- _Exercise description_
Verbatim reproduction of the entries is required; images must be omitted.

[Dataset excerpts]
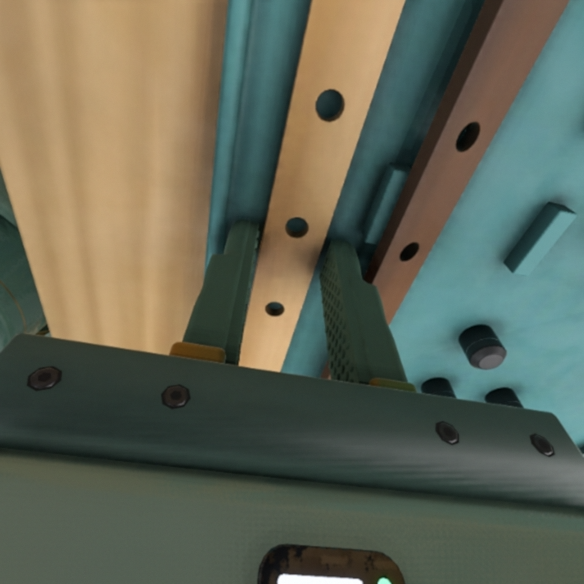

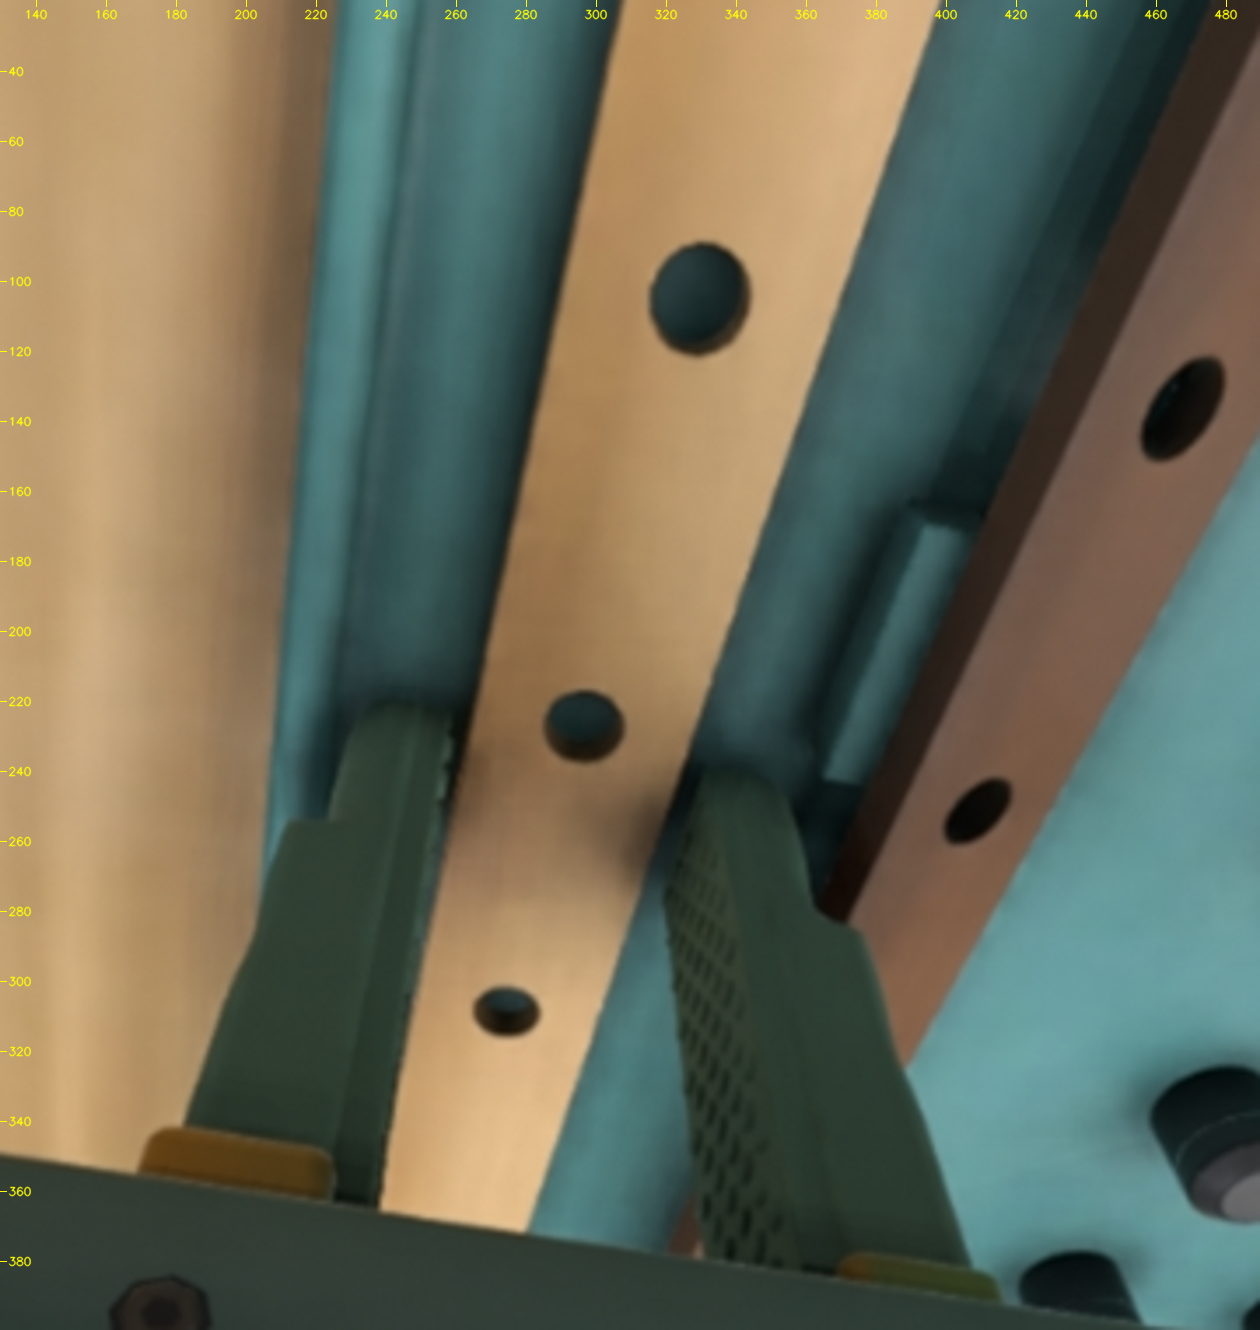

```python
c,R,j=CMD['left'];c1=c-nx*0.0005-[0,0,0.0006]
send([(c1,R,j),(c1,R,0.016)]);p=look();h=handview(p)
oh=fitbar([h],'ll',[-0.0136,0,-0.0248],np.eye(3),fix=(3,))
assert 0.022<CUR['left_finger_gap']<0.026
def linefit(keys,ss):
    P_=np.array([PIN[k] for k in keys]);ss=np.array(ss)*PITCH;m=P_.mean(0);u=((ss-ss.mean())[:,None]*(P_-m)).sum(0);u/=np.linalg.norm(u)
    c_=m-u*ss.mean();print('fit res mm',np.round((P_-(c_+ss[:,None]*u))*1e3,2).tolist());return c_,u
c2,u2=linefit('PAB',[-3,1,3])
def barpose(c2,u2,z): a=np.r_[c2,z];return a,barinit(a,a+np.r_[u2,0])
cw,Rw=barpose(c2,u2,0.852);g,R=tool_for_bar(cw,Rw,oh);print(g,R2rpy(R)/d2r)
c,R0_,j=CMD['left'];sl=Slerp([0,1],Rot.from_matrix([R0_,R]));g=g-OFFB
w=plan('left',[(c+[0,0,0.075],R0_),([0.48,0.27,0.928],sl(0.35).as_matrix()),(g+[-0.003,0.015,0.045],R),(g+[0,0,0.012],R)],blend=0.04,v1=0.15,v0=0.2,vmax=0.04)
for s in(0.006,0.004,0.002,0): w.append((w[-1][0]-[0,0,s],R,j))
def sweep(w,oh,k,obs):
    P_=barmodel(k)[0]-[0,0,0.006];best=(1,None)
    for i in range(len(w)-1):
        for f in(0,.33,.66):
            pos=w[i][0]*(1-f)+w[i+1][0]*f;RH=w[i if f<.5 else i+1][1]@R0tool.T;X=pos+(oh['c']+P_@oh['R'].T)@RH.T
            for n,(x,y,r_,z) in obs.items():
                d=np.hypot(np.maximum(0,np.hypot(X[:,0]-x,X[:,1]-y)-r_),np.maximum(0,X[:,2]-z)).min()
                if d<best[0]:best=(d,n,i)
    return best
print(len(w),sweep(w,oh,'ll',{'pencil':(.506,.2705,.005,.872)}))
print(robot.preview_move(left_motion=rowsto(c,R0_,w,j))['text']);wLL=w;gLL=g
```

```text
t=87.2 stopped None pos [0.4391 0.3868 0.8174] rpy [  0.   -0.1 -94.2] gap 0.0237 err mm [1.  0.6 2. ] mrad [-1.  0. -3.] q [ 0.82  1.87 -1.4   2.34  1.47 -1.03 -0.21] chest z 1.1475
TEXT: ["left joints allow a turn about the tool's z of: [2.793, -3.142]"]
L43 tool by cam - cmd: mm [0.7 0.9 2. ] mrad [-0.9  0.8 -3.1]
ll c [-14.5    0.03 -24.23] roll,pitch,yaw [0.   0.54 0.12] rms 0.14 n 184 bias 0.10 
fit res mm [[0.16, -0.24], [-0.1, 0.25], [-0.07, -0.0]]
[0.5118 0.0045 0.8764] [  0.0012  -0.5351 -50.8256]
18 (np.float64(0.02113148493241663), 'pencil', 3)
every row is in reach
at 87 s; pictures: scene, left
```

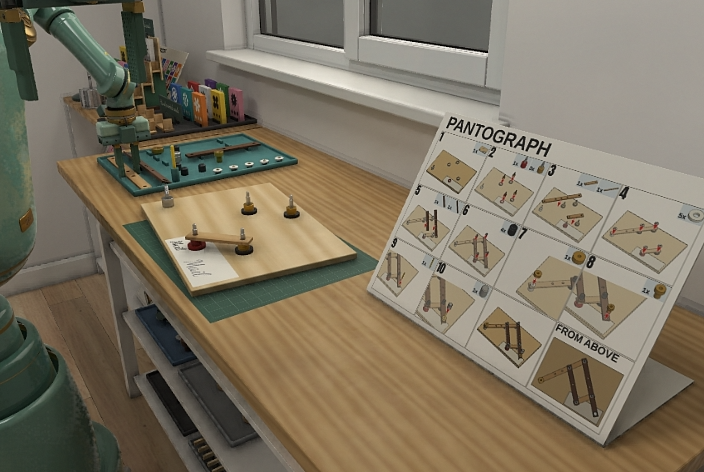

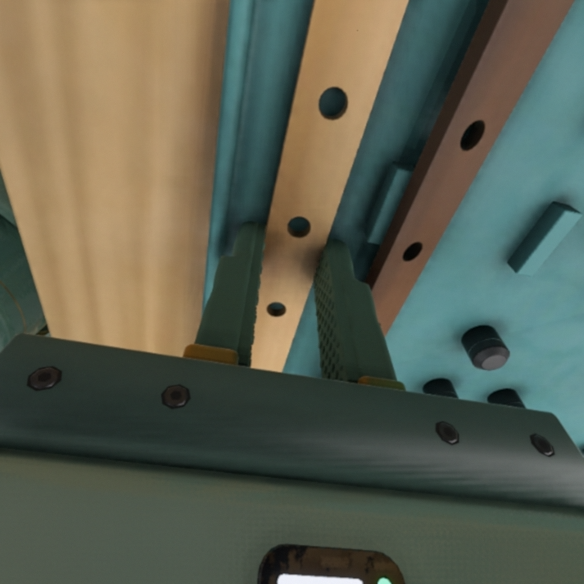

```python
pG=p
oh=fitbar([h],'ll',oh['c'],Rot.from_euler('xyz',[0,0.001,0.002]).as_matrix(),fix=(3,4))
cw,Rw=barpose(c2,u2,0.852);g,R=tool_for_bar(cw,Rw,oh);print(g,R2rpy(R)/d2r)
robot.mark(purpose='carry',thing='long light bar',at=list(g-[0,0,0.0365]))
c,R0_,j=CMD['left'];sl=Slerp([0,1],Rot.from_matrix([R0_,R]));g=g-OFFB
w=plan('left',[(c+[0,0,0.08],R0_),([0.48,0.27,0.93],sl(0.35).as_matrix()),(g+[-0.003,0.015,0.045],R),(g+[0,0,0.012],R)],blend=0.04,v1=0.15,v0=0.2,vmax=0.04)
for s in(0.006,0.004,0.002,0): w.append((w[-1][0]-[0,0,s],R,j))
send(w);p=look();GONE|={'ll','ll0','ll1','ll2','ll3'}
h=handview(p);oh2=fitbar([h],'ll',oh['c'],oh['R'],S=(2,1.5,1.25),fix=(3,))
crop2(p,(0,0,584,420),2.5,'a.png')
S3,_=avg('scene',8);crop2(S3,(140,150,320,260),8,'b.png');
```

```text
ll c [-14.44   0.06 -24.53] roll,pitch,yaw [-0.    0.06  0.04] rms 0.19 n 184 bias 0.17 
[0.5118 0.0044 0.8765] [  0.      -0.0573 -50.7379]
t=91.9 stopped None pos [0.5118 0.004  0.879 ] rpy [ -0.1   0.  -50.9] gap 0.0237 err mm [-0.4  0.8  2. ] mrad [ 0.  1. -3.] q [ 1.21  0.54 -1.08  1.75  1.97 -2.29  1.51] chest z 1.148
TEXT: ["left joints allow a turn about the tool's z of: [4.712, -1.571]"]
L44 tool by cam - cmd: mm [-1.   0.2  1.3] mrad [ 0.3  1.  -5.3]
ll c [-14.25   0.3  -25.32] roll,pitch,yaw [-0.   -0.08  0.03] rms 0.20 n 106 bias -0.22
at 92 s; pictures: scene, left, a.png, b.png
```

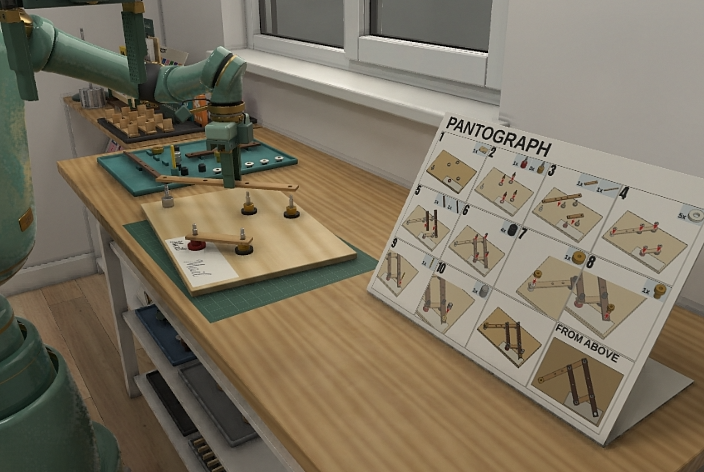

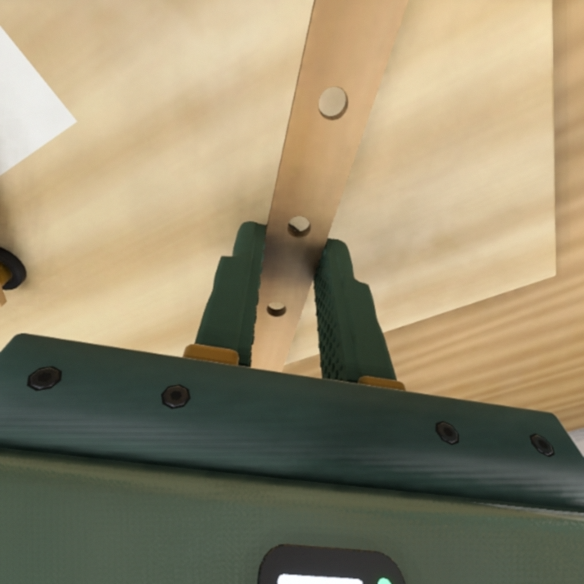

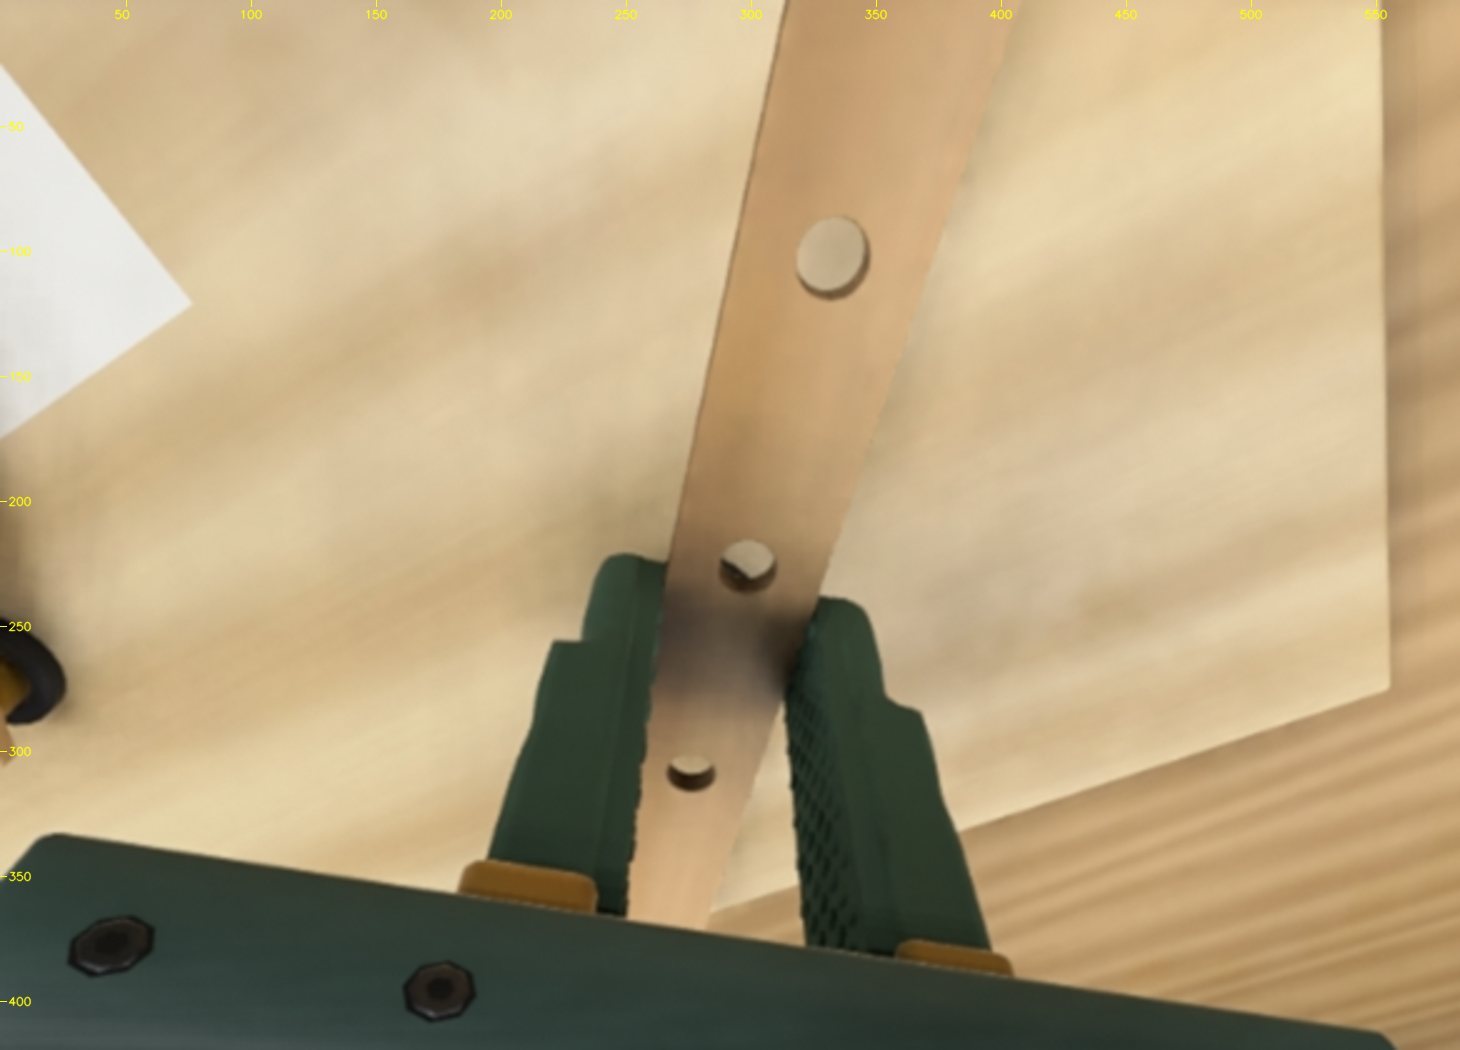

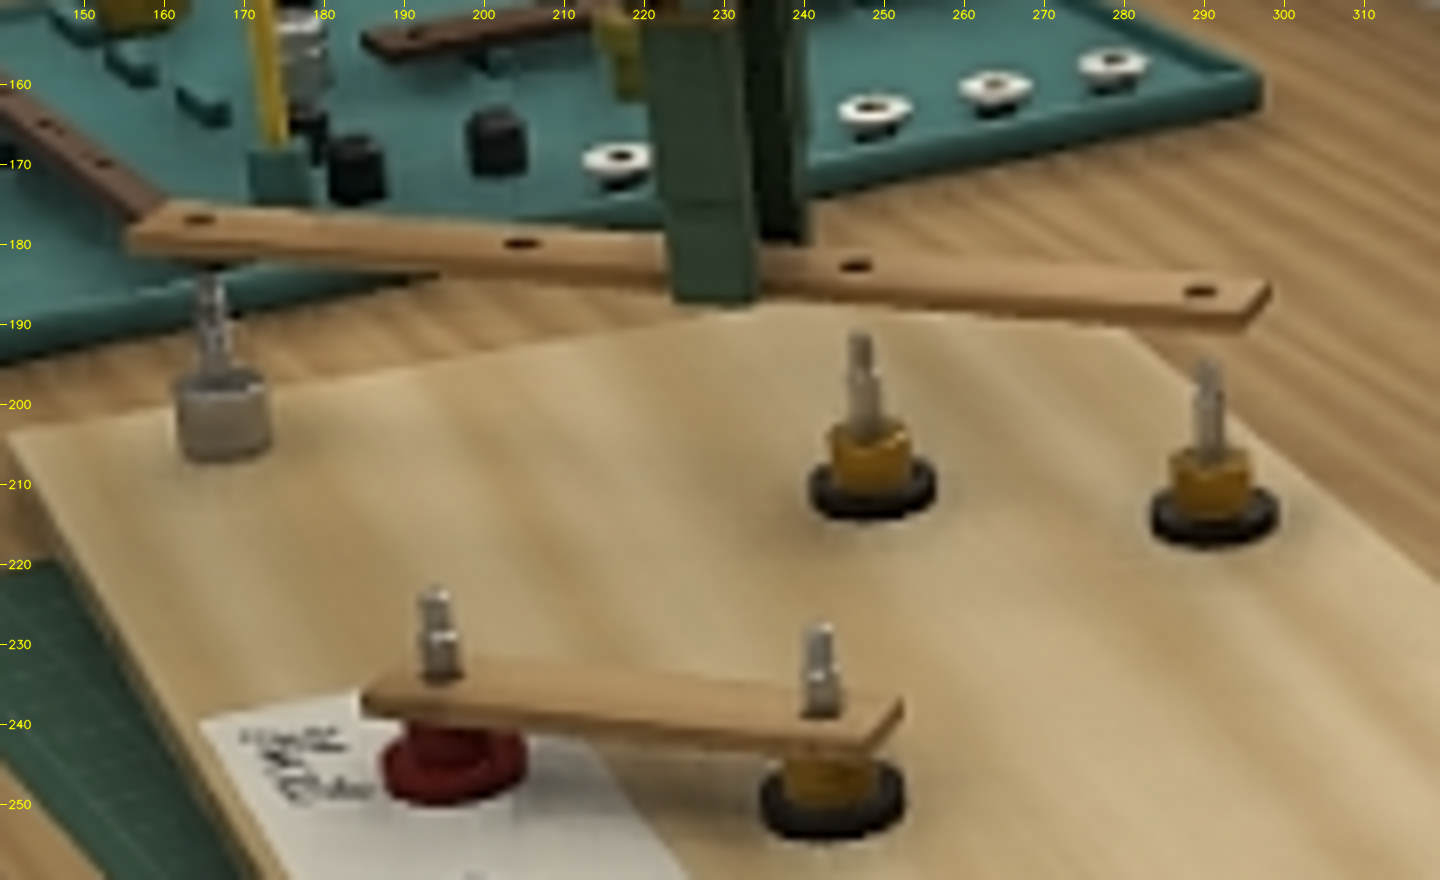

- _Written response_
```python
c,R,j=CMD['left'];c1=c-nx*0.0005-[0,0,0.0006]
send([(c1,R,j),(c1,R,0.016)]);p=look();h=handview(p)
oh=fitbar([h],'ll',[-0.0136,0,-0.0248],np.eye(3),fix=(3,))
assert 0.022<CUR['left_finger_gap']<0.026
def linefit(keys,ss):
    P_=np.array([PIN[k] for k in keys]);ss=np.array(ss)*PITCH;m=P_.mean(0);u=((ss-ss.mean())[:,None]*(P_-m)).sum(0);u/=np.linalg.norm(u)
    c_=m-u*ss.mean();print('fit res mm',np.round((P_-(c_+ss[:,None]*u))*1e3,2).tolist());return c_,u
c2,u2=linefit('PAB',[-3,1,3])
def barpose(c2,u2,z): a=np.r_[c2,z];return a,barinit(a,a+np.r_[u2,0])
cw,Rw=barpose(c2,u2,0.852);g,R=tool_for_bar(cw,Rw,oh);print(g,R2rpy(R)/d2r)
c,R0_,j=CMD['left'];sl=Slerp([0,1],Rot.from_matrix([R0_,R]));g=g-OFFB
w=plan('left',[(c+[0,0,0.075],R0_),([0.48,0.27,0.928],sl(0.35).as_matrix()),(g+[-0.003,0.015,0.045],R),(g+[0,0,0.012],R)],blend=0.04,v1=0.15,v0=0.2,vmax=0.04)
for s in(0.006,0.004,0.002,0): w.append((w[-1][0]-[0,0,s],R,j))
def sweep(w,oh,k,obs):
    P_=barmodel(k)[0]-[0,0,0.006];best=(1,None)
    for i in range(len(w)-1):
        for f in(0,.33,.66):
            pos=w[i][0]*(1-f)+w[i+1][0]*f;RH=w[i if f<.5 else i+1][1]@R0tool.T;X=pos+(oh['c']+P_@oh['R'].T)@RH.T
            for n,(x,y,r_,z) in obs.items():
                d=np.hypot(np.maximum(0,np.hypot(X[:,0]-x,X[:,1]-y)-r_),np.maximum(0,X[:,2]-z)).min()
                if d<best[0]:best=(d,n,i)
    return best
print(len(w),sweep(w,oh,'ll',{'pencil':(.506,.2705,.005,.872)}))
print(robot.preview_move(left_motion=rowsto(c,R0_,w,j))['text']);wLL=w;gLL=g
```

```text
t=87.2 stopped None pos [0.4391 0.3868 0.8174] rpy [  0.   -0.1 -94.2] gap 0.0237 err mm [1.  0.6 2. ] mrad [-1.  0. -3.] q [ 0.82  1.87 -1.4   2.34  1.47 -1.03 -0.21] chest z 1.1475
TEXT: ["left joints allow a turn about the tool's z of: [2.793, -3.142]"]
L43 tool by cam - cmd: mm [0.7 0.9 2. ] mrad [-0.9  0.8 -3.1]
ll c [-14.5    0.03 -24.23] roll,pitch,yaw [0.   0.54 0.12] rms 0.14 n 184 bias 0.10 
fit res mm [[0.16, -0.24], [-0.1, 0.25], [-0.07, -0.0]]
[0.5118 0.0045 0.8764] [  0.0012  -0.5351 -50.8256]
18 (np.float64(0.02113148493241663), 'pencil', 3)
every row is in reach
at 87 s; pictures: scene, left
```



```python
pG=p
oh=fitbar([h],'ll',oh['c'],Rot.from_euler('xyz',[0,0.001,0.002]).as_matrix(),fix=(3,4))
cw,Rw=barpose(c2,u2,0.852);g,R=tool_for_bar(cw,Rw,oh);print(g,R2rpy(R)/d2r)
robot.mark(purpose='carry',thing='long light bar',at=list(g-[0,0,0.0365]))
c,R0_,j=CMD['left'];sl=Slerp([0,1],Rot.from_matrix([R0_,R]));g=g-OFFB
w=plan('left',[(c+[0,0,0.08],R0_),([0.48,0.27,0.93],sl(0.35).as_matrix()),(g+[-0.003,0.015,0.045],R),(g+[0,0,0.012],R)],blend=0.04,v1=0.15,v0=0.2,vmax=0.04)
for s in(0.006,0.004,0.002,0): w.append((w[-1][0]-[0,0,s],R,j))
send(w);p=look();GONE|={'ll','ll0','ll1','ll2','ll3'}
h=handview(p);oh2=fitbar([h],'ll',oh['c'],oh['R'],S=(2,1.5,1.25),fix=(3,))
crop2(p,(0,0,584,420),2.5,'a.png')
S3,_=avg('scene',8);crop2(S3,(140,150,320,260),8,'b.png');
```

```text
ll c [-14.44   0.06 -24.53] roll,pitch,yaw [-0.    0.06  0.04] rms 0.19 n 184 bias 0.17 
[0.5118 0.0044 0.8765] [  0.      -0.0573 -50.7379]
t=91.9 stopped None pos [0.5118 0.004  0.879 ] rpy [ -0.1   0.  -50.9] gap 0.0237 err mm [-0.4  0.8  2. ] mrad [ 0.  1. -3.] q [ 1.21  0.54 -1.08  1.75  1.97 -2.29  1.51] chest z 1.148
TEXT: ["left joints allow a turn about the tool's z of: [4.712, -1.571]"]
L44 tool by cam - cmd: mm [-1.   0.2  1.3] mrad [ 0.3  1.  -5.3]
ll c [-14.25   0.3  -25.32] roll,pitch,yaw [-0.   -0.08  0.03] rms 0.20 n 106 bias -0.22
at 92 s; pictures: scene, left, a.png, b.png
```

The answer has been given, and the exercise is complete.